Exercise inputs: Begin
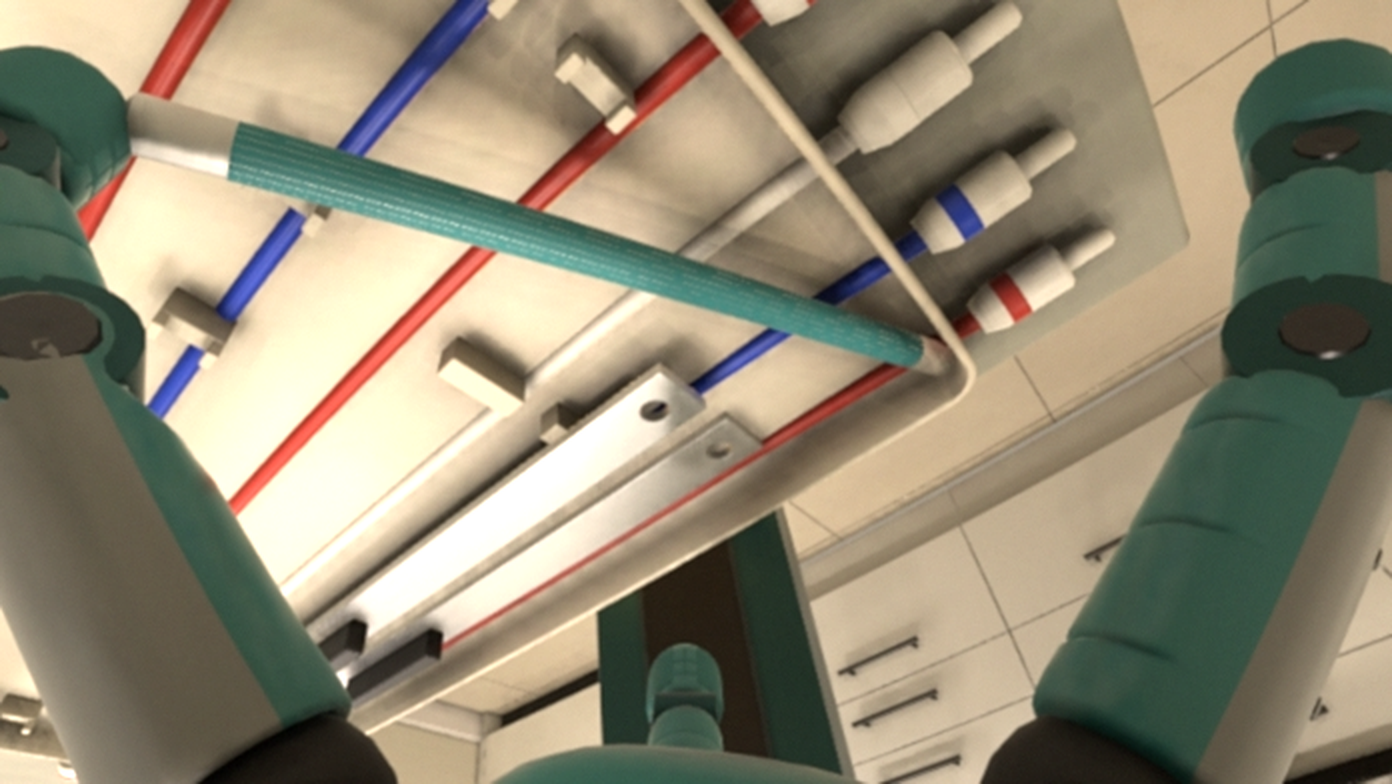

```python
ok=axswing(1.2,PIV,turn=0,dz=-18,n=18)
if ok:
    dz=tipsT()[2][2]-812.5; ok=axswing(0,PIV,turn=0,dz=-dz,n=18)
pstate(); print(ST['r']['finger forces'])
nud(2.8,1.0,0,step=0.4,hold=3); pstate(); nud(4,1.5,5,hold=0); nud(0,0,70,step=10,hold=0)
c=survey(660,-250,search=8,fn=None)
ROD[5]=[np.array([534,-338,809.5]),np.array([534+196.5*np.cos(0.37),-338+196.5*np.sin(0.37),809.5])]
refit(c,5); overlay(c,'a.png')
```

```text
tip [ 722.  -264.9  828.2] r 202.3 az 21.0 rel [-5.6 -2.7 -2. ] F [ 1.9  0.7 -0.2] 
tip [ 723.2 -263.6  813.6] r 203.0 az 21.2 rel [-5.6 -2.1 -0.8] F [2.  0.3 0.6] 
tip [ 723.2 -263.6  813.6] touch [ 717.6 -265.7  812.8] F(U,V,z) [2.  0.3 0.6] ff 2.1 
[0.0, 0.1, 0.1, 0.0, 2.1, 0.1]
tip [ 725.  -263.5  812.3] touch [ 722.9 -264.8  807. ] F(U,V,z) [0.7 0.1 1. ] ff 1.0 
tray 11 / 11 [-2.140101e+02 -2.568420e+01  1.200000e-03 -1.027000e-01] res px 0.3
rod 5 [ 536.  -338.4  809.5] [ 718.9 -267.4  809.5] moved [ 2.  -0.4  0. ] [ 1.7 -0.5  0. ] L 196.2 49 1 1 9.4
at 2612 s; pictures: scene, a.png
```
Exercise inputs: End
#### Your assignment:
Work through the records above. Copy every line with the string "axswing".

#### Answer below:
ok=axswing(1.2,PIV,turn=0,dz=-18,n=18)
    dz=tipsT()[2][2]-812.5; ok=axswing(0,PIV,turn=0,dz=-dz,n=18)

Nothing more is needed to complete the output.